Mouse position and the z-axis

Hi folks,

first post on the forum. Have just started developing on Unity, and really enjoying it so far. But wondered if anyone could help me with something I’ve been scratching my head over so far…

I have a scene where the camera is slightly raised, so I guess you have a kind isometric view.

I want to move an object along x (have no problems with this), and also be able to move it towards and away from the camera, i.e. along the z-axis.

I have kind of accomplised this by using the mouse position of y, working out that half the screen is filled by the floor, and just doing some calculations as to a rough estimate of where on z corresponds to y.

This works after a fashion, but is a bit messy. It seems there should be a much better way to get depth from a button click somewhere on a plane/floor.

Would greatly appreciate any ideas.

Thanks!

Hi and welcome to this great comunity.

I don’t know what you are doing now, but I think that you should use the method Camera.ScreenToWorldPoint using the mouse position.

For more information you can visit a previous thread that talk a bit about that:

http://forum.unity3d.com/viewtopic.php?t=9980

You can also throw a ray using the method Physics.Raycast (in combination with the method Camera.ScreenPointToRay).

Note that the Raycast method returns to you (as an output parameter) a RaycastHit with the information of the ray collision.

thanks for the reply. I had a look through the other thread, and looked at the ScreenPointToRay function, and I don’t understand how it captures the z-axis.
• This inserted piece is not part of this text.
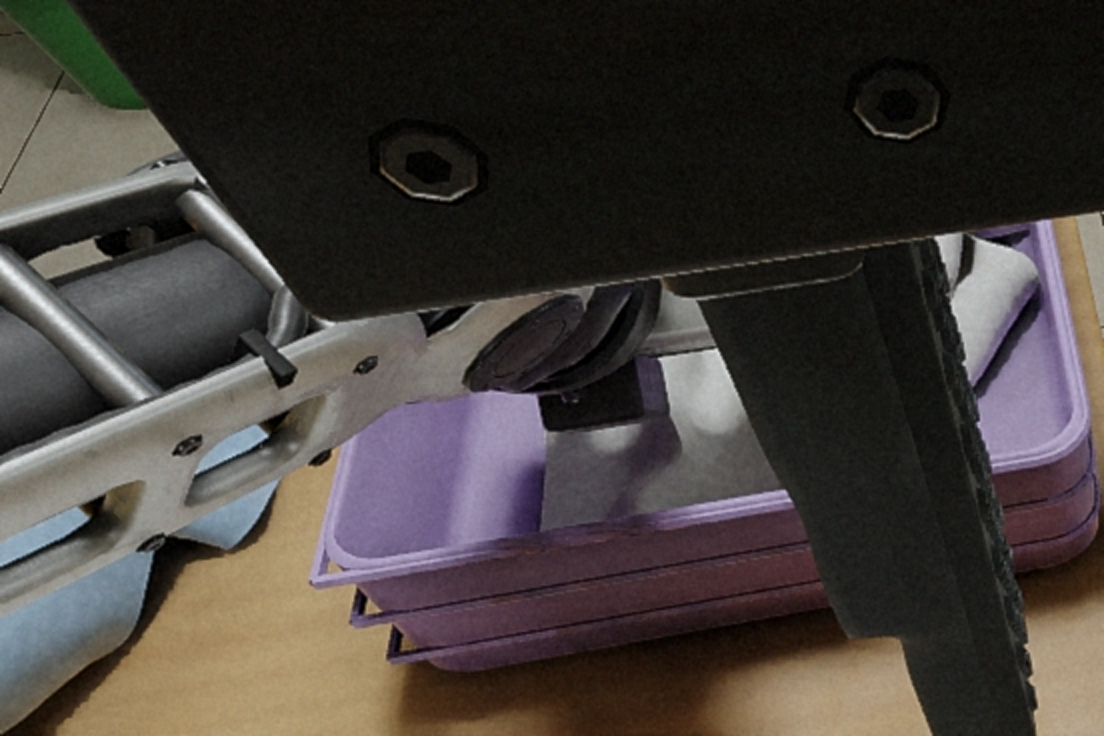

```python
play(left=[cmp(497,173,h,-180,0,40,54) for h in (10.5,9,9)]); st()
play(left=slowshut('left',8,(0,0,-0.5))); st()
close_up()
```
I do use screen to world point - and the object I move works fine along the x-axis. but because mouse position only returns an x and y, I have no idea how to get distance/depth.
The ScreenPointtoRay also seems to say that z is ignored.

any ideas?

oh, and thanks for the welcome, btw. :slight_smile:

You are never going to move the mouse along the Z axis. Mice don’t work that way.

What he was saying was that you could approximate the mouse’s position in the world by raycasting from where it was and using the point that it intersects.

Most games, like Black and White, use that technique while hiding the mouse cursor and generate a 3D cursor in the world where the raycast hit the ground.

ok, think I get it - I could raycast from the mouse position straight out, and catch the point where it intersects the floor/plane, and use that.

Thanks for the help guys.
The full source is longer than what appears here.